Il cardinal Vallini.
- Su quali linee procede la pastorale diocesana?
«Si sta facendo una verifica pastorale che nasce da un’esigenza:
10 anni fa la Chiesa di Roma ha vissuto un momento di forte identità e
visibilità, con la missione cittadina che coinvolse oltre 10 mila
missionari in tutti gli ambienti. Negli anni successivi sono stati
affrontati grandi temi come la famiglia, i giovani, l’educazione.
Quando sono stato nominato, mi sono chiesto come inserirmi in questo
cammino di grazia e santità, per cercare di orientarlo. E mi è parso
di capire che la bussola dovesse essere il Sinodo diocesano già
vissuto. Così, con l’incoraggiamento del Santo Padre, abbiamo deciso
di fare una verifica: la realtà della città è cambiata e non si può
più dare per presupposta la fede. Partiamo da questa domanda:
"Come i nostri fedeli hanno coscienza di essere Chiesa e sentono la
responsabilità di annunciare Cristo?". Cinque sono i temi di
verifica: eucaristia domenicale, testimonianza della carità,
iniziazione cristiana, pastorale giovanile e familiare. I primi due
vengono affrontati quest’anno, non solo dalle parrocchie, ma da tutte
le realtà della diocesi».
- Quali sono i volti della sua diocesi?
«In centro, dove ci sono i palazzi delle istituzioni, la gente vive
ma non abita, e le parrocchie sono piccole. Spostandosi verso il
raccordo, le comunità vanno ingrandendosi, si arriva anche a 45 mila
abitanti, e c’è una ricca pastorale di insieme. Infine ci sono zone
dove si lavora da anni ma ancora non sono state costruite le chiese.
Abbiamo 8 cantieri aperti e dobbiamo aprirne altri 10. In questo anno e
mezzo ho visitato circa 90 parrocchie e ho trovato comunità vivaci,
significative per il territorio, anche grazie all’impegno della
pastorale degli oratori. In molte realtà di periferia la parrocchia è
l’unico punto di aggregazione e di proposta».

Le cupole della sinagoga e di San Pietro.
- Qual è il rapporto tra la diocesi, il vicario e il Papa?

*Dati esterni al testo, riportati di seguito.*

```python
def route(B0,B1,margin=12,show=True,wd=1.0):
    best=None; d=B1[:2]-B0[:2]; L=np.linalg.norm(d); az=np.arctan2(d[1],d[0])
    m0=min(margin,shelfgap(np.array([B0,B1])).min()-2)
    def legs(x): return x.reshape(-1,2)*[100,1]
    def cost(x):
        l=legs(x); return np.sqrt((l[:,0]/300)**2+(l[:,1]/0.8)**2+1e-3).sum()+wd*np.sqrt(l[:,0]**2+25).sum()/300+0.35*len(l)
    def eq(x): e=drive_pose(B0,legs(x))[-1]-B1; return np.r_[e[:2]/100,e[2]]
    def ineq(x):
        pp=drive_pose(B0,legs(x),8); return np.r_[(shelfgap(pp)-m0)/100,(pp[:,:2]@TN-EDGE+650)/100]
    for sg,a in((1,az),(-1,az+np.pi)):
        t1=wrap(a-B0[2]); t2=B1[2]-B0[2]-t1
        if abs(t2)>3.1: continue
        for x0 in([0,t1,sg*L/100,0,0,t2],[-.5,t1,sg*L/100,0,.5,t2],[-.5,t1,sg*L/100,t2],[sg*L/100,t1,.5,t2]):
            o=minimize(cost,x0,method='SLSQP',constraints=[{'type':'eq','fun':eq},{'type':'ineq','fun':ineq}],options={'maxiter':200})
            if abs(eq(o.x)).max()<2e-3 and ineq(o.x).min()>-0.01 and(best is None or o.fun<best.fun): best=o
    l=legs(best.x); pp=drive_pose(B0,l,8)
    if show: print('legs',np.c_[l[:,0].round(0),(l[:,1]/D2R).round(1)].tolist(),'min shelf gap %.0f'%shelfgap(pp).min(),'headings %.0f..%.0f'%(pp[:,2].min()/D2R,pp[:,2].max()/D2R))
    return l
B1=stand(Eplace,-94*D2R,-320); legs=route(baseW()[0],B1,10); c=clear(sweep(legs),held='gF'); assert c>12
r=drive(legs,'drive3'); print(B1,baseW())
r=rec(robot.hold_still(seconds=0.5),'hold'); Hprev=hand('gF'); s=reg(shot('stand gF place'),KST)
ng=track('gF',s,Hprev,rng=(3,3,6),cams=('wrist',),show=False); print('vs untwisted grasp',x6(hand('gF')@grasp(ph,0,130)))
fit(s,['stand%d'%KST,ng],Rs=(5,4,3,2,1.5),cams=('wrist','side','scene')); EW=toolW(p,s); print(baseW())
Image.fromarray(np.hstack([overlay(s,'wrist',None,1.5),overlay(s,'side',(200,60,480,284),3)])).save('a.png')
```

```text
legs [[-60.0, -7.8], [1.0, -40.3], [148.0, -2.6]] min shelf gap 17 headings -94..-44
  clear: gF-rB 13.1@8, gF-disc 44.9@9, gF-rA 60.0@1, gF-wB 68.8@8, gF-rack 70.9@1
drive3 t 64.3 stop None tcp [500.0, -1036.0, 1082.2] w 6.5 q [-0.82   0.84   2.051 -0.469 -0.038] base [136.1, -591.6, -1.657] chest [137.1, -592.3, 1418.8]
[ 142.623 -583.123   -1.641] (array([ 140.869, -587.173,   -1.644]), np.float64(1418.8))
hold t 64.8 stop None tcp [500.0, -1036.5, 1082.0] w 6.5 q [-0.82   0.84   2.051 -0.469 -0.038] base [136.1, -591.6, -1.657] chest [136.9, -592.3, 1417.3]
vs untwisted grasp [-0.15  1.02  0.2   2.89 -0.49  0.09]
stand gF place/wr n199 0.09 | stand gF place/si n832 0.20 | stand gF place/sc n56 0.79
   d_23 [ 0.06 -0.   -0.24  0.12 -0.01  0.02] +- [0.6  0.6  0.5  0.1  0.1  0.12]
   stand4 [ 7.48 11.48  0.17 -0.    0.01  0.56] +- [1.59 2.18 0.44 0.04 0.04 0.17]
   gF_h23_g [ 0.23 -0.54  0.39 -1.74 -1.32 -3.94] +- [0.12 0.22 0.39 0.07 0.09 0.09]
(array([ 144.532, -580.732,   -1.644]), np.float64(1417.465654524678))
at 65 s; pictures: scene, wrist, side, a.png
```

«Roma, cuore del cristianesimo e sede del Successore di Pietro, ha
un respiro universale che altre diocesi possono avvertire meno. È
grande onore e anche consapevole responsabilità sapere di portare
avanti il lavoro in nome del Papa. Ho il privilegio di essere ricevuto
spesso dal Santo Padre, lo informo delle questioni più importanti,
delle linee pastorali e ne ricevo indicazioni. Ogni anno il Papa visita
alcune parrocchie, incontra i parroci all’inizio della Quaresima e
apre il Convegno diocesano con un discorso che orienta il cammino
pastorale».
- Universalità e grandi numeri non ostacolano il percepirsi
diocesi?
«La coscienza diocesana si è affermata soprattutto negli ultimi 50
anni, da Giovanni XXIII in poi. A questo obiettivo ha contribuito lo
stesso desiderio del Papa di trasferire la Curia qui in Laterano. La
grandezza della diocesi rende complesso il governo pastorale, ma la
struttura delle prefetture, i vicariati foranei previsti dal codice
canonico, compensa questo problema. La vita pastorale viene pensata nei
presbiteri parrocchiali e nelle prefetture, e poi a livello più alto
nei settori, a capo dei quali c’è un vescovo ausiliare. Le scelte
importanti del governo della diocesi le maturiamo nel consiglio dei
prefetti. Sono organismi di partecipazione vera».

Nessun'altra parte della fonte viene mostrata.